Type: String Default value: '.navigation'

The main navigation item wrapper expressed as a usual CSS selector.

options.childtype

Type: String Default value: 'li'

Elements wrapping the navigation links.

options.activeclass

Type: String Default value: 'active'

Class to be applied on the active link's parent/childtype.

options.parentclass

Type: String Default value: 'active-parent'

Class to be applied on the active link parent's immediate parent.

options.ancestorclass

Type: String Default value: 'active-ancestor'

Class to be applied on the all the active link's childtype ancestors.

Usage Examples

Default Options

The following example constitutes of a basic navigational unordered list with the following markup structure:

<ul class="navigation">
	<li><a href="index.html">Home</a></li>
	<li>
		<a href="page.html">Page</a>
		<ul>
			<li>
				<a href="second.html">Second</a>
				<ul>
					<li><a href="child.html">Child</a></li>
					<li><a href="sibling.html">Sibling</a></li>
				</ul>
			</li>
		</ul>
	</li>
	<li><a href="blog.html">Blog</a></li>
	<li><a href="contact.html">Contact</a></li>
</ul>

Creating the task:

grunt.initConfig({
  autonav: {
    options: {},
    files: {
      'dest/default_options/child.html': ['src/child.html'],
    },
  },
});

The autonav task iterates through all the links inside the options.parent element and cross references their href attributes with the filename of the running file. When it finds a match, it proceeds to add all active classes.
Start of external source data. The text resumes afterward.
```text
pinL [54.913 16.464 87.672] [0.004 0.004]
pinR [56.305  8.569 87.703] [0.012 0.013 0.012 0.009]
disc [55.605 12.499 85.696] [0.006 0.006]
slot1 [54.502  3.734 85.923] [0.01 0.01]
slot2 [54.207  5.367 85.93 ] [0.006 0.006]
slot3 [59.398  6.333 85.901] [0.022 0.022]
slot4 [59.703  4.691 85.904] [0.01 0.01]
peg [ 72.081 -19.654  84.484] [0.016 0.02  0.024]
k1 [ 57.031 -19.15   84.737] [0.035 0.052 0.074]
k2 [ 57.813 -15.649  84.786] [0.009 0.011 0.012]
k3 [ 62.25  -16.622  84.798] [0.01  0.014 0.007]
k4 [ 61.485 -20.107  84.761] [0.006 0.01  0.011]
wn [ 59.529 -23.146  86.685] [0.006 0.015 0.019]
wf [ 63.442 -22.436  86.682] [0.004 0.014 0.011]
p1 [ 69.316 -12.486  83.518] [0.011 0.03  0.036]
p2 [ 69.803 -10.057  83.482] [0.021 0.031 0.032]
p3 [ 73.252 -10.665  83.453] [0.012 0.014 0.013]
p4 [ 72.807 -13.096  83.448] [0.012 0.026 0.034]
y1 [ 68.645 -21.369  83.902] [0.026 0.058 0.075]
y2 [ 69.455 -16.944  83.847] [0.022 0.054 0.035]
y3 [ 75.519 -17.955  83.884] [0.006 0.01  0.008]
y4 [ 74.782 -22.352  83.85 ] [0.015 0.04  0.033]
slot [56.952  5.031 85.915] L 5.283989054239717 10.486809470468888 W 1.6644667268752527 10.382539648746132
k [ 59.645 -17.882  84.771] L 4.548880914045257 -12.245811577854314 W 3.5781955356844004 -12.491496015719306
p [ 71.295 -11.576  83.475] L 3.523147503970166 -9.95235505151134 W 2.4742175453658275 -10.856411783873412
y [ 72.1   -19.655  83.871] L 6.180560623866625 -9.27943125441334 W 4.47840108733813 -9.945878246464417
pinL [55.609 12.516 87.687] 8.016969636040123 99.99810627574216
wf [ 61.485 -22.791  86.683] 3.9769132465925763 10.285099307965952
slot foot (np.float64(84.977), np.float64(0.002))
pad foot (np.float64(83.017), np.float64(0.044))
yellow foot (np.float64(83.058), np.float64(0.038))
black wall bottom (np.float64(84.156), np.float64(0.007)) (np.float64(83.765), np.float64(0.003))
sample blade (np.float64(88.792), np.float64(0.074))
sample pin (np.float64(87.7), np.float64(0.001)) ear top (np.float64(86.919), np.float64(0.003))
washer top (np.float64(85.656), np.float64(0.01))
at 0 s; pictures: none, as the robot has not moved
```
On the previous markup structure the output would be:

<ul class="navigation">
	<li><a href="index.html">Home</a></li>
	<li class="active-ancestor">
		<a href="page.html">Page</a>
		<ul>
			<li class="active-parent active-ancestor">
				<a href="second.html">Second</a>
				<ul>
					<li class="active" ><a href="child.html">Child</a></li>
					<li><a href="sibling.html">Sibling</a></li>
				</ul>
			</li>
		</ul>
	</li>
	<li><a href="blog.html">Blog</a></li>
	<li><a href="contact.html">Contact</a></li>
</ul>

Contributing

In lieu of a formal styleguide, take care to maintain the existing coding style. Add unit tests for any new or changed functionality. Lint and test your code using Grunt.